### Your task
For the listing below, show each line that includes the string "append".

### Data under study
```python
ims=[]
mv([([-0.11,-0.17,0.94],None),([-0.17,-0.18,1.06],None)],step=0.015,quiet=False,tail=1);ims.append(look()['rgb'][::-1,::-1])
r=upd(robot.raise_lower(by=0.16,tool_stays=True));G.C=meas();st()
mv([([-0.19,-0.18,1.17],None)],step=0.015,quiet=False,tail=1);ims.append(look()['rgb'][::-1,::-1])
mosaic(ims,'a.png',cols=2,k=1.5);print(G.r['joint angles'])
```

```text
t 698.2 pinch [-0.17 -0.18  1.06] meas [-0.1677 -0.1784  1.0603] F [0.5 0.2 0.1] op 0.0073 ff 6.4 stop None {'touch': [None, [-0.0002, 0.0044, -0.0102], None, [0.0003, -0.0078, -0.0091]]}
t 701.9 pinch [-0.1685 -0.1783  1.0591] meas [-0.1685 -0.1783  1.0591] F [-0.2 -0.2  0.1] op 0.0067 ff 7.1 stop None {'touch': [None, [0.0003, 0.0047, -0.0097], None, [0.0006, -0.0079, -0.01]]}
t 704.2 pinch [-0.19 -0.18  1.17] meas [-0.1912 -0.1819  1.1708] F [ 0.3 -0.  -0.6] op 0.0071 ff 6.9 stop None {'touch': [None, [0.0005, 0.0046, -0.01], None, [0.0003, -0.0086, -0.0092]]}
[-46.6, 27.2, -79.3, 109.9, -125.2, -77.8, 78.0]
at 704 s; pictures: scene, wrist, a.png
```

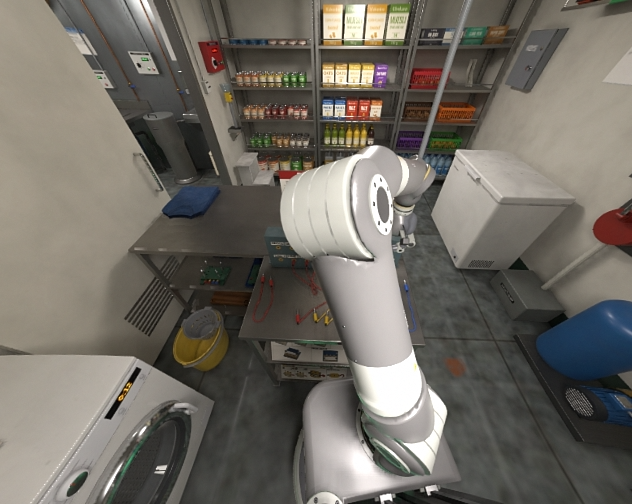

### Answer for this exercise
mv([([-0.11,-0.17,0.94],None),([-0.17,-0.18,1.06],None)],step=0.015,quiet=False,tail=1);ims.append(look()['rgb'][::-1,::-1])
mv([([-0.19,-0.18,1.17],None)],step=0.015,quiet=False,tail=1);ims.append(look()['rgb'][::-1,::-1])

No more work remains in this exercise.